MOST STATES DO NOT REQUIRE CAMPS TO ENFORCE HEALTH AND SAFETY PROTECTIONS. IT’S SHOCKING.
Day or overnight/resident camps can offer children opportunities for personal growth. Camps can be a wonderful way for children to unplug from technology and trade 10 months of closed-in classrooms for the great wide open. But when “high-risk” camp activities include shooting live ammunition from semi-automatic rifles, zip-lining over tree canopies, climbing sheer rock walls, throwing tomahawks and jumping into a variety of water environments, we must ensure such activities are supremely safe.
Most states do not require camps to implement health and safety standards that children, families and communities deserve. In fact, based on our intensive research, roughly half of our states do not require any meaningful licensing or oversight at all.

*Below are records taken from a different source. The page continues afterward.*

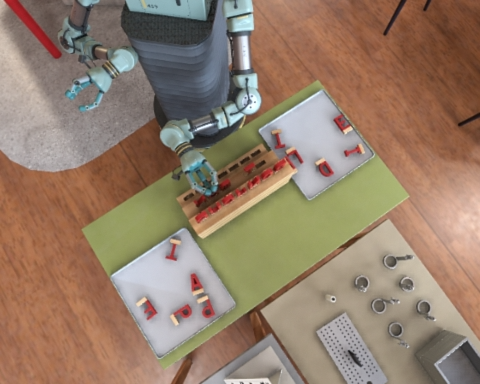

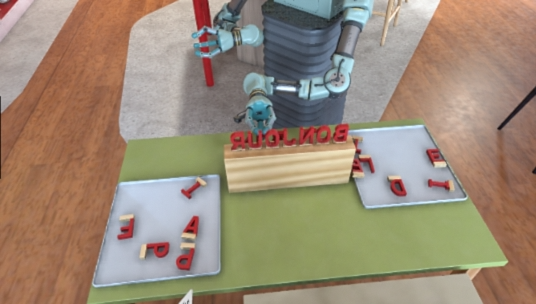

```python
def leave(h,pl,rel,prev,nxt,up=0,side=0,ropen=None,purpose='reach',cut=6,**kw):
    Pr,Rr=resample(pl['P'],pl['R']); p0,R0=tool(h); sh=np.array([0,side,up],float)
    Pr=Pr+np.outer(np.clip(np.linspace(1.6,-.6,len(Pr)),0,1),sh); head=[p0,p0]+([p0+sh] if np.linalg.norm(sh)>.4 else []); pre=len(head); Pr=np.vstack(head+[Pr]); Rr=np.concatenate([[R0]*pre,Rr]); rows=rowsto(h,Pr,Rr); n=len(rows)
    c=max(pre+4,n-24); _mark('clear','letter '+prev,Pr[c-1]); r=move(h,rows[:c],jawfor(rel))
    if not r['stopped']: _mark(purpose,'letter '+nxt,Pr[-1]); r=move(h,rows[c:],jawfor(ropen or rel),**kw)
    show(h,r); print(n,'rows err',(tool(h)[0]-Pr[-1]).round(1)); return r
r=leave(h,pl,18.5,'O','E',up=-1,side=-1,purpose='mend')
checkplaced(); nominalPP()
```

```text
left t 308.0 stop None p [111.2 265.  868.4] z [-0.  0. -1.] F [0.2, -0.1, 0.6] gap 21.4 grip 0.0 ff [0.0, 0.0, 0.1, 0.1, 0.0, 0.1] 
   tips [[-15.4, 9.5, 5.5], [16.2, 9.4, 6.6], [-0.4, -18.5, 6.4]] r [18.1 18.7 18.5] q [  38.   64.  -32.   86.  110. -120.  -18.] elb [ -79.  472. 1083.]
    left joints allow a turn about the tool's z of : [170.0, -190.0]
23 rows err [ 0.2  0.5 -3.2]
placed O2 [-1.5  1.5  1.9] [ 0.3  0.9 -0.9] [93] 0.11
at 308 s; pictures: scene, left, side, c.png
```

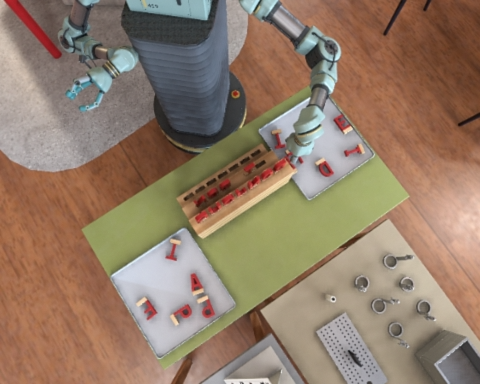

Persistent deaths, injuries and, especially, sexual assaults at camps have not stoked adequate change. In addition to an enduring history of aggressive camp lobby efforts to prevent further oversight, data collection and safety enforcement are woefully inadequate.
Caregivers should ask appropriate questions before they send their precious cargo into the hands of those they largely do not know. And while it is impossible to eliminate accidents, there are myriad means for eliminating preventable harm.
For decades, families have used American Camp Association accreditation as the acceptable standard of care for the camp community. Based on our research and experience, we highly recommend that parents reconsider. ACA standards do not meet the level of care that we believe children and families deserve. In fact, mandatory standards are nominal, accreditation inspections happen infrequently and ACA lobbyists continue to thwart long overdue, meaningful camp safety legislation.
Despite these concerns, Meow Meow Foundation has repeatedly asked that the ACA work with us in raising the bar to protect children. To date, they have refusec to do so.